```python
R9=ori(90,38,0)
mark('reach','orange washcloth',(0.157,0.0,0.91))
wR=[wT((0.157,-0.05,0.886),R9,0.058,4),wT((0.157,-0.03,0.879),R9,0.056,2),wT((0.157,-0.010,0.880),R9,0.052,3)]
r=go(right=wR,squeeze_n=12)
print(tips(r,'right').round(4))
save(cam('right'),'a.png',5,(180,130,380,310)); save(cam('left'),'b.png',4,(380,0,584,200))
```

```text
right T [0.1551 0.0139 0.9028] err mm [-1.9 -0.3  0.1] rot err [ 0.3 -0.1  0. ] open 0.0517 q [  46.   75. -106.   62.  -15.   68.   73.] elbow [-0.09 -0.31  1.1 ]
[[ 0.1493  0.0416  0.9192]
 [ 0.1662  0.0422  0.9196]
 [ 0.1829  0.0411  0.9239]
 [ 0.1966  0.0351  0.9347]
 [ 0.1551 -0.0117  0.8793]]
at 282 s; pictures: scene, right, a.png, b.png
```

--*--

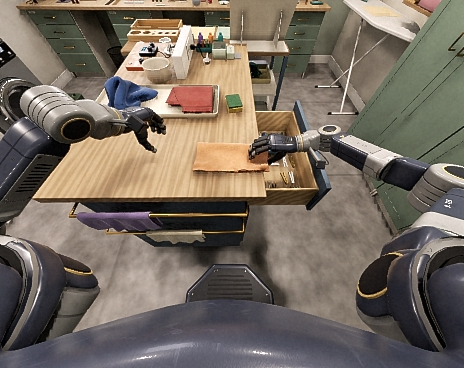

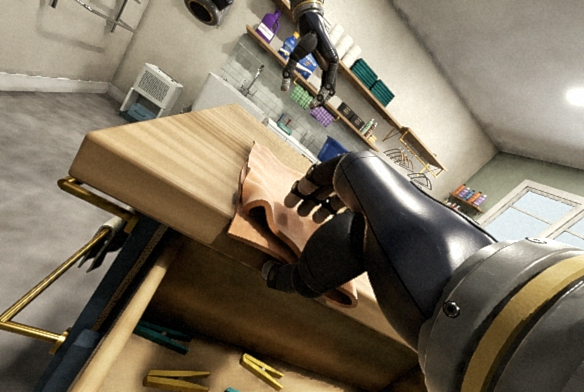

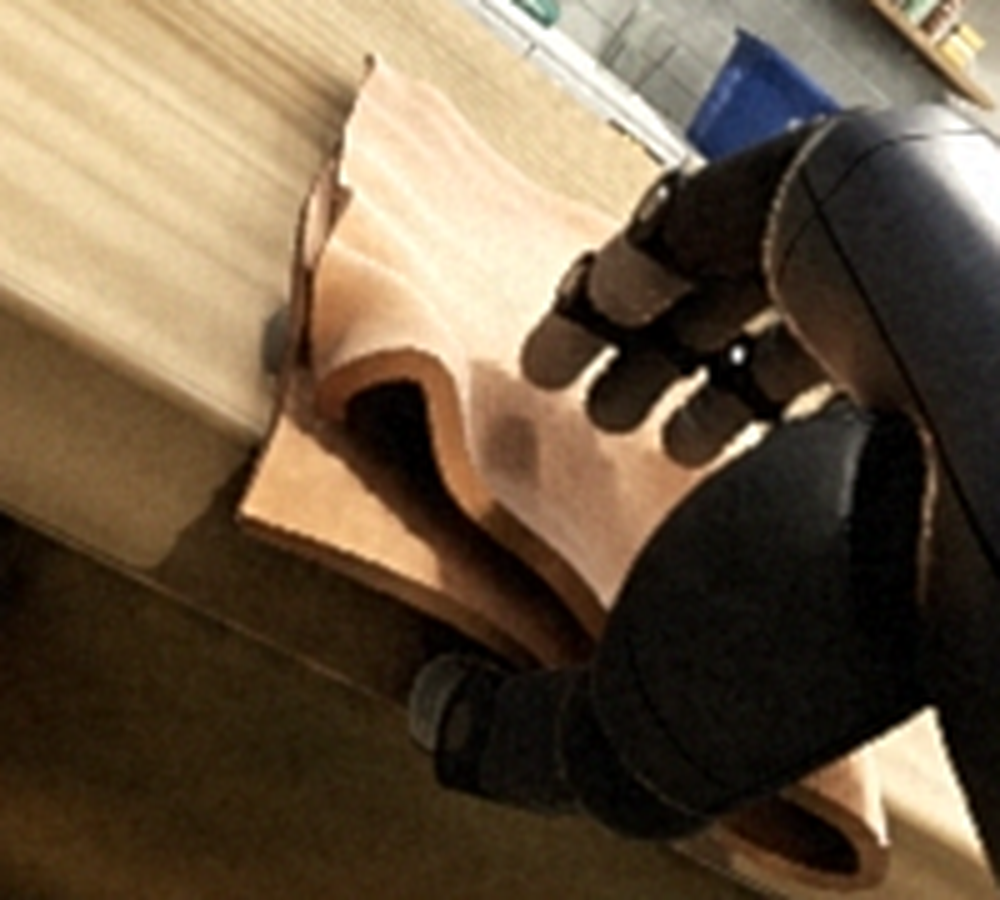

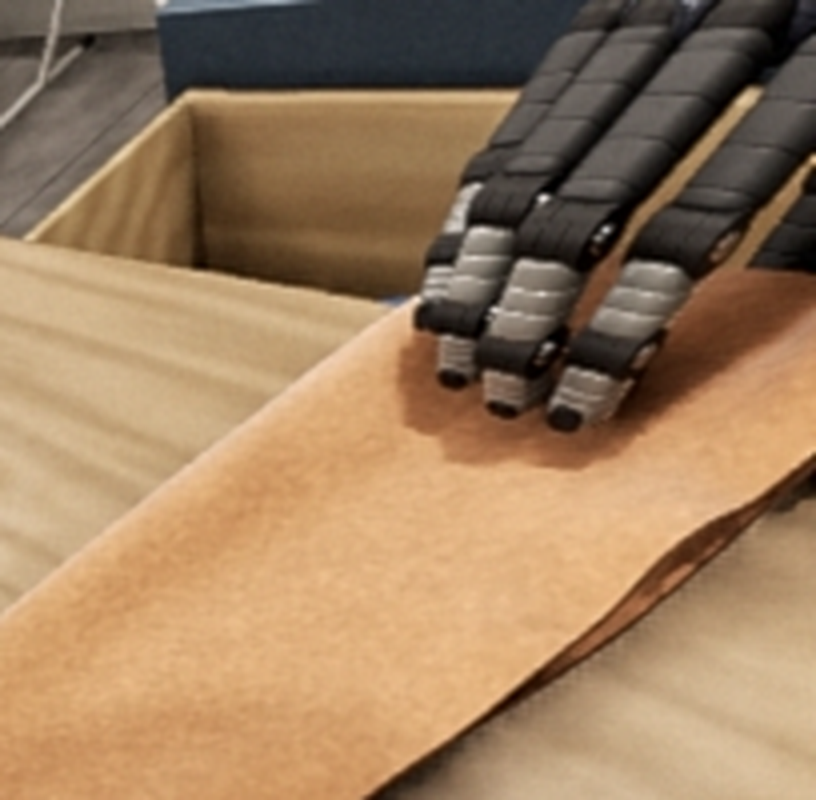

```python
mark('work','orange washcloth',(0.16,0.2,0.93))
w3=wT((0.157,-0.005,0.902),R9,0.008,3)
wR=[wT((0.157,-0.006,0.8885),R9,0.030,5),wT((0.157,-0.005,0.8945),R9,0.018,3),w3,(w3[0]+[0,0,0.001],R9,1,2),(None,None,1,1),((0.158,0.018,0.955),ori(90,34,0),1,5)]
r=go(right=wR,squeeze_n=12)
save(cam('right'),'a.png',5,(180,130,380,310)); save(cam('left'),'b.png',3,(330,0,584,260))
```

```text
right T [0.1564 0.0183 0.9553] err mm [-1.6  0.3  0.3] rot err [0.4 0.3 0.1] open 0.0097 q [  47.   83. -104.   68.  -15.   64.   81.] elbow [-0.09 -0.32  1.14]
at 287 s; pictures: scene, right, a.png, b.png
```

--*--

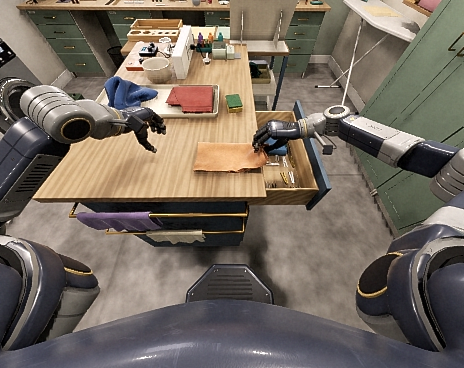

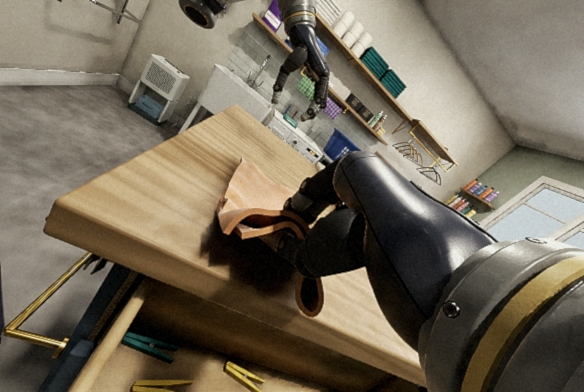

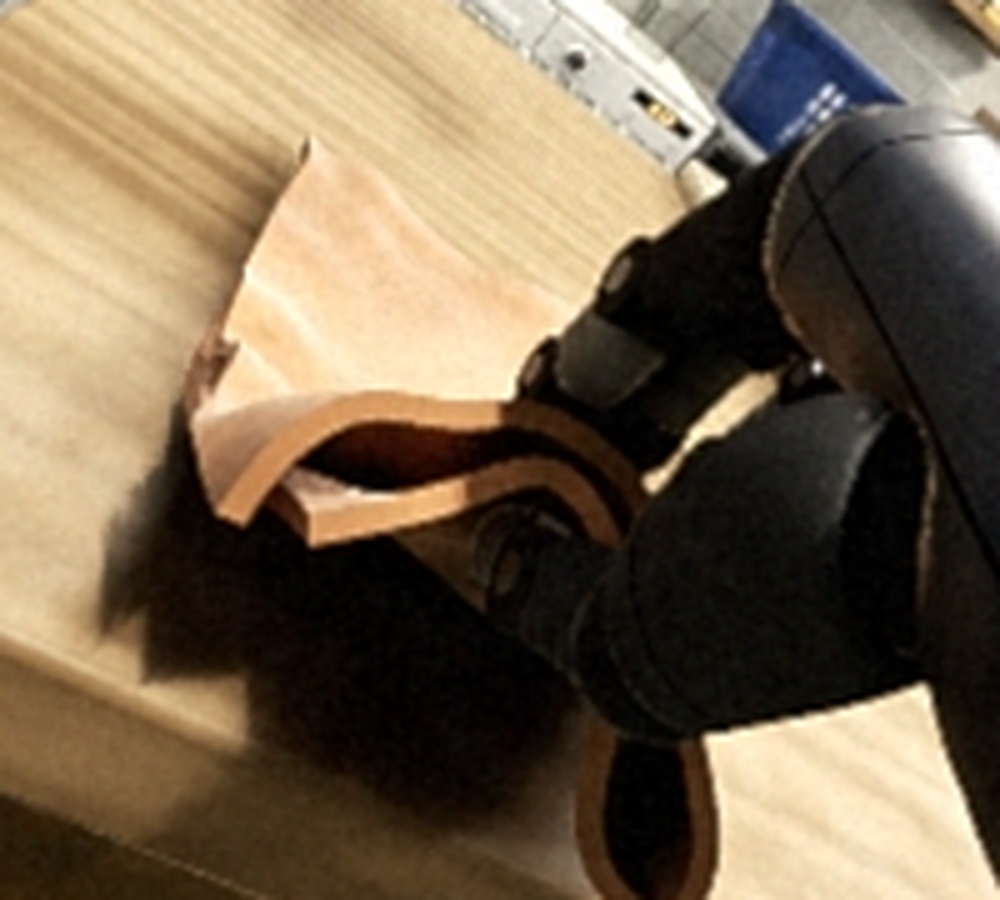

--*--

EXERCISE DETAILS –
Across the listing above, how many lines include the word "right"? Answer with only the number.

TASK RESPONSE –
9